Affective User Research for Human-AI Interaction

User research aims to understand users' needs, behaviors, and attitudes to effectively inform the design and development of products or services. It is a key endeavor to learn how users experience digital technologies, what is working well and what is not, and identify gaps and future needs in order to personalize and improve the user experience. To design for positive user experiences, investigating affective user reactions (e.g., emotions, stress, flow) is of particular interest. Therefore, affective user research collects and analyzes behavioral data and affective reactions of users when engaging with products or services. With the growing amount of data and computing capabilities, artificial intelligence (AI) technologies are increasingly used in user research for the prediction of affective user states when interacting with digital technology.

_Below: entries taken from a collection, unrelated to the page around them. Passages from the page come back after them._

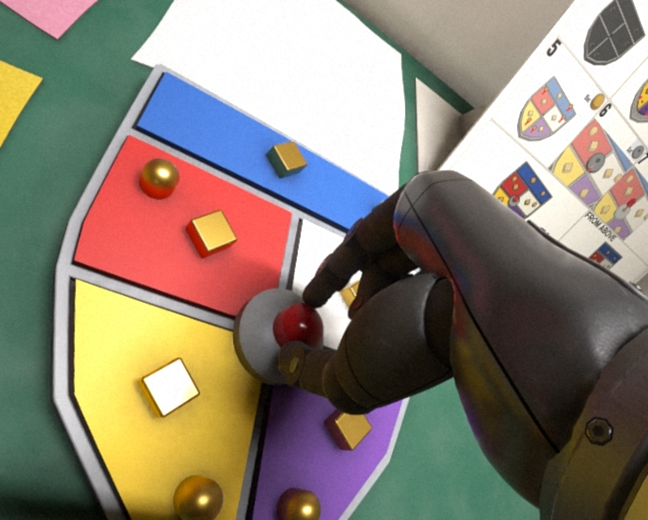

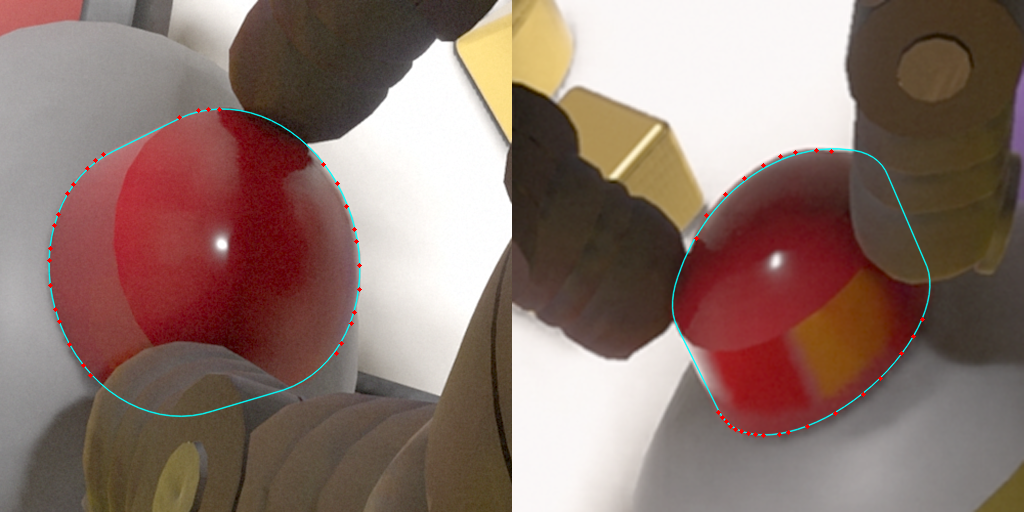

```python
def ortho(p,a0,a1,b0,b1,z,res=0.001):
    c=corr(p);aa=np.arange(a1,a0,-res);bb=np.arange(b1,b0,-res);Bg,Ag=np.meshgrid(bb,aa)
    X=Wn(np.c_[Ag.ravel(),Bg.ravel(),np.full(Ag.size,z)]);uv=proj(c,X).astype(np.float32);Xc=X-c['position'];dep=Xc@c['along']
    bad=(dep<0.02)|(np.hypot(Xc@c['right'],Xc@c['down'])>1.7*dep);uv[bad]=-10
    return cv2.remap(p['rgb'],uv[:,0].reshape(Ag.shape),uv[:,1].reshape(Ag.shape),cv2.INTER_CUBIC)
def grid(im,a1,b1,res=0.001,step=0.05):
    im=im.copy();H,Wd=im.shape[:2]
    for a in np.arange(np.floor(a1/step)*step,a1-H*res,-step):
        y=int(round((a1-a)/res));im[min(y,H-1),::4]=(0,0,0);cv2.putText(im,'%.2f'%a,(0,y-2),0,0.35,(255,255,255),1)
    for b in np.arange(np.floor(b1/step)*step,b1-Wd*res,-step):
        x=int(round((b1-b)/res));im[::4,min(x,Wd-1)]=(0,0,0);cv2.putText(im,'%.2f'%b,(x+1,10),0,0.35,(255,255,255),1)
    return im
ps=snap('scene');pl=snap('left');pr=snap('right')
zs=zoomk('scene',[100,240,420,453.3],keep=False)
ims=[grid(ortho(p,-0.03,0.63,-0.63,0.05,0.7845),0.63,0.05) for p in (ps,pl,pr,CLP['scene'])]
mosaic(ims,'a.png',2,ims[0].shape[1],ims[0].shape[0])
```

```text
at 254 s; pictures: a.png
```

The recent advances in artificial intelligence (AI), however, may not only support affective user research as a method of inquire, but it also has found its way into our daily lives as humans interact with it every day, for example, in form of recommendation engines on social media, in health applications, or as personal assistants based on large language models (LLMs) to receive text output for code completion, ideation, or writing. Interacting with AI-based digital technologies also triggers affective user reactions. However, these affective user reactions in Human-AI Interactions are yet to be understood. In this seminar, participants will apply methods for affective user research on a particular type of Human-AI Interaction, the prompting of LLMs. LLM prompting is expected to become the up-and-coming form of interacting with AI in the future. To receive output from an LLM, users must send a prompt to the LLM. Given a prompt, an LLM responds incrementally with “tokens” (e.g., groups of letters, numbers, punctuation) which build the output. Structuring the prompt and receiving output influences the affective reactions of the user. Precisely, these user reactions should be investigated by the students participating in this seminar.

In the "Affective User Research for Human-AI Interaction" seminar, participating students will learn how to apply AI-based user research methods with a specific emphasis on the affective dimension when interacting with AI-based digital technologies.

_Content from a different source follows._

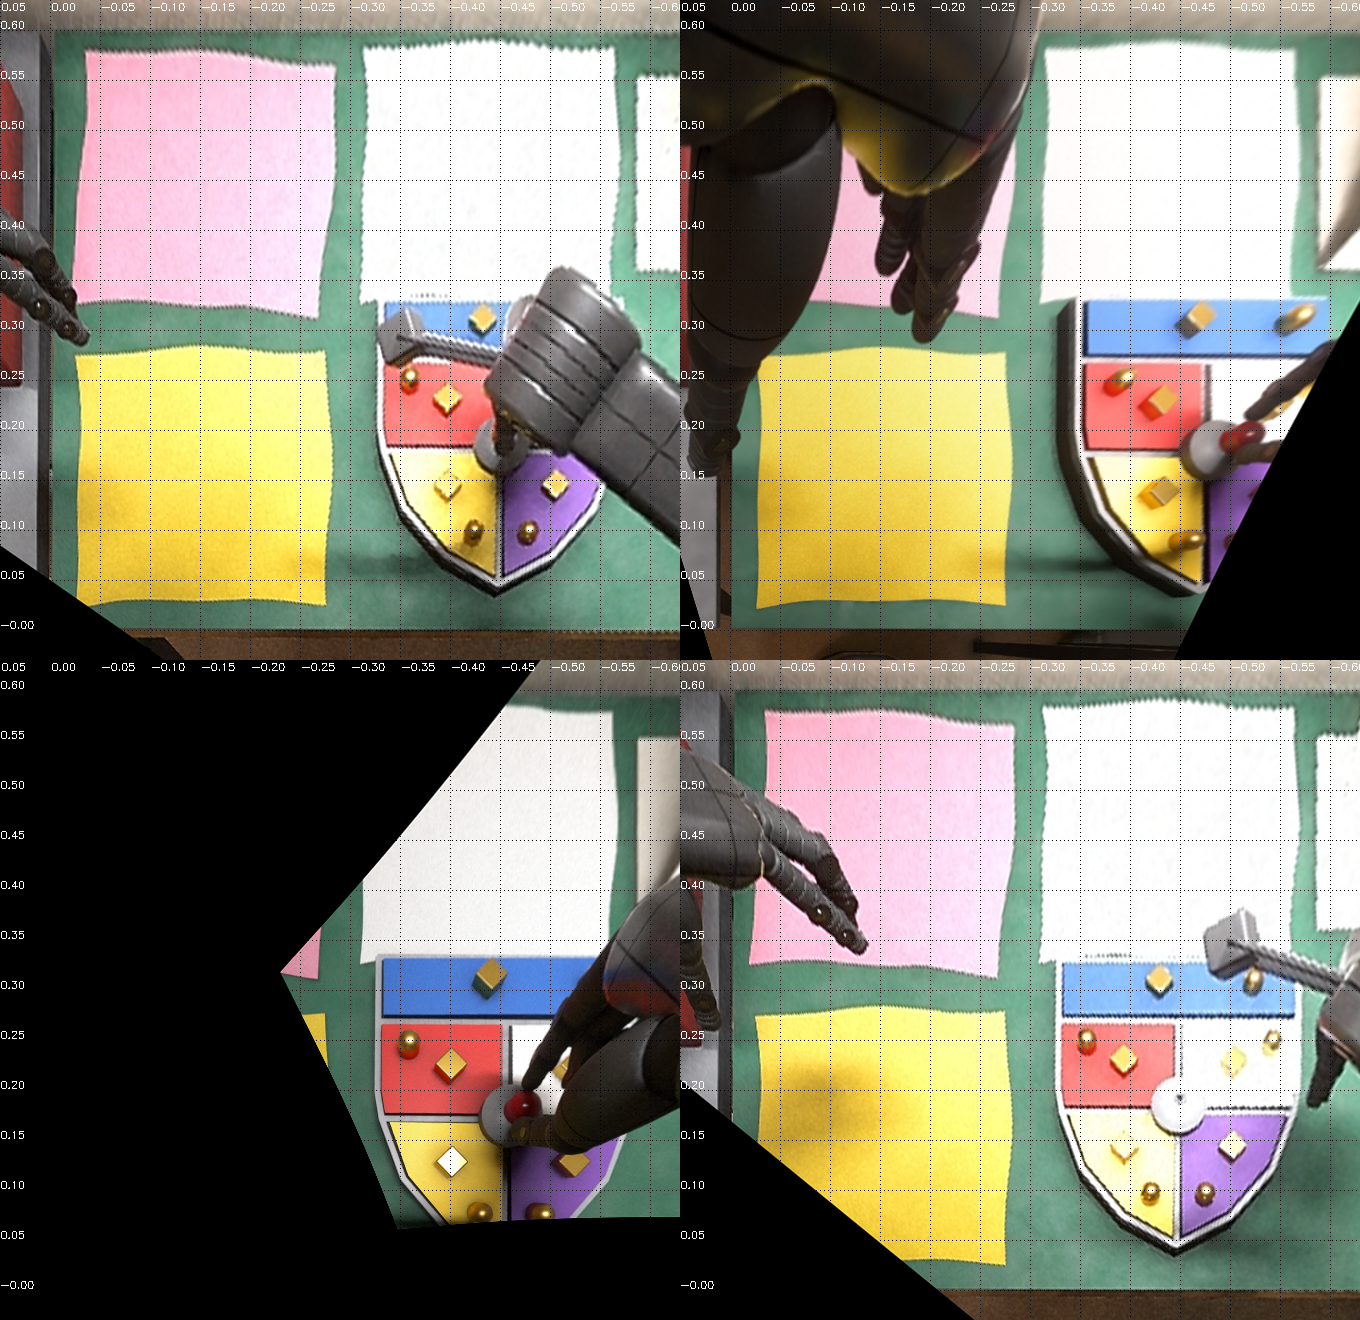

The goal of this seminar is to provide students with a unique set of skills in (1) quantitative data analysis, (2) knowledge about Human-AI Interaction and, in particular, LLM prompting, and (3) prediction of affective user states (e.g., emotions, stress) using state-of-the-art machine learning (ML) techniques. Students will leverage a dataset on Human-AI Interaction and gain in-depth knowledge from it as part of the seminar. The seminar emphasizes the importance of applying the aforementioned affective user research methods in an ethically compliant form.

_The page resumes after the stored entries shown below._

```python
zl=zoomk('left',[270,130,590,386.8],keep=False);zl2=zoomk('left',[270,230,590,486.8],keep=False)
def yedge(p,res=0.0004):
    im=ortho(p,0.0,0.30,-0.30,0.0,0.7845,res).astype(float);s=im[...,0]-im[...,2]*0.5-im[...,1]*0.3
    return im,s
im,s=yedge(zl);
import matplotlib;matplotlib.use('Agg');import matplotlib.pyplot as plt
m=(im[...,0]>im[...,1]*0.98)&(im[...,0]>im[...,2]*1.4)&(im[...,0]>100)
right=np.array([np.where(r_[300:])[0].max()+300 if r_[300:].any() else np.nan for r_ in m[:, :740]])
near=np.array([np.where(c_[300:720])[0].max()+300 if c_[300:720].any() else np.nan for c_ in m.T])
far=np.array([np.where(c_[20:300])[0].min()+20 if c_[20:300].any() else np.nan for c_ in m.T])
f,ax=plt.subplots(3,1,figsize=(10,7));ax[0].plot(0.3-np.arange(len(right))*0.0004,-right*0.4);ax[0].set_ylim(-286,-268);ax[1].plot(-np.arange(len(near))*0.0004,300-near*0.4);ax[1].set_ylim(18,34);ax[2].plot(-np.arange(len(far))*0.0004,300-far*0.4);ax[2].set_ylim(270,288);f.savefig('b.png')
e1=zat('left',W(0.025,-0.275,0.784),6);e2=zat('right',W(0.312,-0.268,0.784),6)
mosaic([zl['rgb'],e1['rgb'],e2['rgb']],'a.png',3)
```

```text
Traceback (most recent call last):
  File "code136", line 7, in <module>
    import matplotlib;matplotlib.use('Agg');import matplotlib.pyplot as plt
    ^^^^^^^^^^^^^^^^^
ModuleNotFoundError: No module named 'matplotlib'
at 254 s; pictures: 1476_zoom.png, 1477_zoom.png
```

The core activities include:

  • Learn the fundamentals of AI-based affective user research methods.
  • Explore a dataset on Human-AI Interaction with the specific focus on the interplay of user behavior and affective user reactions.
  • Developing AI-based supervised machine learning techniques for predicting user activities and affective user states.
  • Present findings and insights to the seminar audience and discuss the results

The seminar is held by Dr. Ivo Benke (Biontech) in cooperation with Dr. Lennard Schmidt (Google). Both are experts from industry in the fields of affective user research, quantitative data analysis, and Human-AI Interaction.

Learning Objectives

  • Understand the potential of combining user behavior and affective user reaction data for affective user research.
  • Develop hands-on knowledge by applying AI-based affective user research methods on a real-world dataset.
  • Develop a deeper understanding of a prominent form of Human-AI Interaction (e.g., LLM prompting).
  • Deliver a presentation in a scientific context in front of an auditorium.